The Prime Minister would be feeling like the hero of a greek tragedy (like Oedipus and Antigone). All his actions that he did as a Finance Minister, and which made him famous are being undone by his own inaction. He pulled India from the brink of bankruptcy, by the steps that increased the dollar inflows and the investor confidence into the economy.

On the other hand, the government’s inaction has led the rupee into a comatose state. When India achieved independence, a rupee was worth a dollar. Today after 66 years, a dollar is worth 63 rupees. The poetic justice does not end here. In fact, the statistics on the table are chilling. The current fiscal deficit is close to $175 billion and counting. The RBI has about 7 months of foreign exchange to cover our imports, after which we may have to go to the IMF with a begging bowl.

The government has alibis but no solutions. In fact, it is selling dreams by making outrageous plans like food security bill. Somebody has to explain (Raghuram Rajan can be a good choice) that food security cannot come by making beggars out of hard working men.

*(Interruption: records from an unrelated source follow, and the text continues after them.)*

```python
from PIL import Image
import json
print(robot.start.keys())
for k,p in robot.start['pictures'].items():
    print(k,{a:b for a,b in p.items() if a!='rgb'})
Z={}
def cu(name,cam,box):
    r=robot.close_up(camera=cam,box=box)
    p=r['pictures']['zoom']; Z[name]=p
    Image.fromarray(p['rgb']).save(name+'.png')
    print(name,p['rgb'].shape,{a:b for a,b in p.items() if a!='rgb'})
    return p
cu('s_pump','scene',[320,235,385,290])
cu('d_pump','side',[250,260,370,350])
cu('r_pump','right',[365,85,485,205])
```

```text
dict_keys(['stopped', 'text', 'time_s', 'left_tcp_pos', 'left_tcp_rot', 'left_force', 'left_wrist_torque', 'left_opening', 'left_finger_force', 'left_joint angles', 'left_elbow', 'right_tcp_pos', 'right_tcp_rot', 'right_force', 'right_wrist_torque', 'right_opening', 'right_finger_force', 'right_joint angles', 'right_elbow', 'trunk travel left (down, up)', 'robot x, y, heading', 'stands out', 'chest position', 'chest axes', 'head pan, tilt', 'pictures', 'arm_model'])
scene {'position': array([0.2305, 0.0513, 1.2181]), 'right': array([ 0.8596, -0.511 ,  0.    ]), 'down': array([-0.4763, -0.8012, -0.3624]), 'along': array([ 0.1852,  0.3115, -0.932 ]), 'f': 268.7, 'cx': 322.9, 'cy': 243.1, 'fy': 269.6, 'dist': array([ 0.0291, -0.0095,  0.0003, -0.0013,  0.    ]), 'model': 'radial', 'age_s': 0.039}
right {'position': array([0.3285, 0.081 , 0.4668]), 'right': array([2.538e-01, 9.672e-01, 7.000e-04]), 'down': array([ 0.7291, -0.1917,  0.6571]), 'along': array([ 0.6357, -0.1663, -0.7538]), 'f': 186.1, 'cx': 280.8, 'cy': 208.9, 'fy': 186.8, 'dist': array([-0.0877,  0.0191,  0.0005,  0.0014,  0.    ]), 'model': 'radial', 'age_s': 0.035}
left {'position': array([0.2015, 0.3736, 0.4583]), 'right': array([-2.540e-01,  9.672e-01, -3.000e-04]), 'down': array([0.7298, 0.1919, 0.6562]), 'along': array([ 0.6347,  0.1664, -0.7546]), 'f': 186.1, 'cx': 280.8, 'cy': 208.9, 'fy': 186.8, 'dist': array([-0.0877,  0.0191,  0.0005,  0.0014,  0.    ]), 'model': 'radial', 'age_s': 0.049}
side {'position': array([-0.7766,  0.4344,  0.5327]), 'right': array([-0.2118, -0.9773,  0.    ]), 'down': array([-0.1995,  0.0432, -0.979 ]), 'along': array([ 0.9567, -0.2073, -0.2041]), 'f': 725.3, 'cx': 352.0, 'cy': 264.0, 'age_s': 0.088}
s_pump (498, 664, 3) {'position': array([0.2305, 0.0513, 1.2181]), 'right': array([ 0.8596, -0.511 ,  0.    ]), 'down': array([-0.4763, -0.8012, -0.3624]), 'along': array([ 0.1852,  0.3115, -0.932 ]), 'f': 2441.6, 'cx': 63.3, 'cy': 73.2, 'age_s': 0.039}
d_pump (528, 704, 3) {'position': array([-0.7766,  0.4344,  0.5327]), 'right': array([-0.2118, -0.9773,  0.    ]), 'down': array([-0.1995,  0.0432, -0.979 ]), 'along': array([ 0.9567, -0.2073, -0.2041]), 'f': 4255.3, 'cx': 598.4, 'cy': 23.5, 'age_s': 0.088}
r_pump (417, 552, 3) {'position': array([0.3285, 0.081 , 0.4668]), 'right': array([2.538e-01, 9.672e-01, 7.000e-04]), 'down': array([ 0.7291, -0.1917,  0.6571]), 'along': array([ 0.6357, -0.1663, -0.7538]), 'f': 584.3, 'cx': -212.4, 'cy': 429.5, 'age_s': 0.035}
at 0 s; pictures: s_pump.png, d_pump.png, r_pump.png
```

The dreams of future have to be paid in the hard cash of reality. The poor, for whom UPA made schemes like MGNREGA, are at the receiving end of inflation. They may not understand current account deficit (CAD), but surely understand that the prices of goods are just not going down. The prices are up when there is a drought, but even a good current monsoon cannot make the prices go south. That is precisely their translation of the government’s economic record.

History suggests that change and economic lapse have a symbiotic relationship. Leon Trotsky suggested that people do not change governments, and consequently their lives, when they found an alternative; they did so when they were fed up. It is a season of revolutions across the world; I hope if there is one in India, it is one that is bought by a ballot and not by the bullet.